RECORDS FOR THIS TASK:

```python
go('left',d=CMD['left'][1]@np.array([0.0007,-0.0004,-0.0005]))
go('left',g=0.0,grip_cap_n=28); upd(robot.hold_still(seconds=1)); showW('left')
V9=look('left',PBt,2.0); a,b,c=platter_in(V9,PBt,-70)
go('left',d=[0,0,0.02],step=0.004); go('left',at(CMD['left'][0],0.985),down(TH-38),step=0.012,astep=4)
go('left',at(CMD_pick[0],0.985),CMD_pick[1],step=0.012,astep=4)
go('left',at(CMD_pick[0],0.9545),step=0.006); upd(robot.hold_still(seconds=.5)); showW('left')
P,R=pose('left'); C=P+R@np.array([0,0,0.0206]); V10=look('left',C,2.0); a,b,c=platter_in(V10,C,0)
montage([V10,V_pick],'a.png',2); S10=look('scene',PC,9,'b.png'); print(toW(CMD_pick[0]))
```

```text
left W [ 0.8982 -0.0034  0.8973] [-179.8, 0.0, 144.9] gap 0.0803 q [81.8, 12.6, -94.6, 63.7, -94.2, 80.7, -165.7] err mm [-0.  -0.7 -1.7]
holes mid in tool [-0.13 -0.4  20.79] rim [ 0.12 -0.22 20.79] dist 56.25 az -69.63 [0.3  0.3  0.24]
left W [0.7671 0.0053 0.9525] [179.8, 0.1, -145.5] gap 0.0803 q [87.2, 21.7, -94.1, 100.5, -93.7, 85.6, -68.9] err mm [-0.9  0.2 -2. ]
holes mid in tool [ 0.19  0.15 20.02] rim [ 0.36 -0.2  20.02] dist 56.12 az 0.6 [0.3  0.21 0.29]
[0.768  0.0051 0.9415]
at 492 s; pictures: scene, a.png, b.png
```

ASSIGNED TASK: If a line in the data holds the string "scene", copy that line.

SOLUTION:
montage([V10,V_pick],'a.png',2); S10=look('scene',PC,9,'b.png'); print(toW(CMD_pick[0]))
at 492 s; pictures: scene, a.png, b.png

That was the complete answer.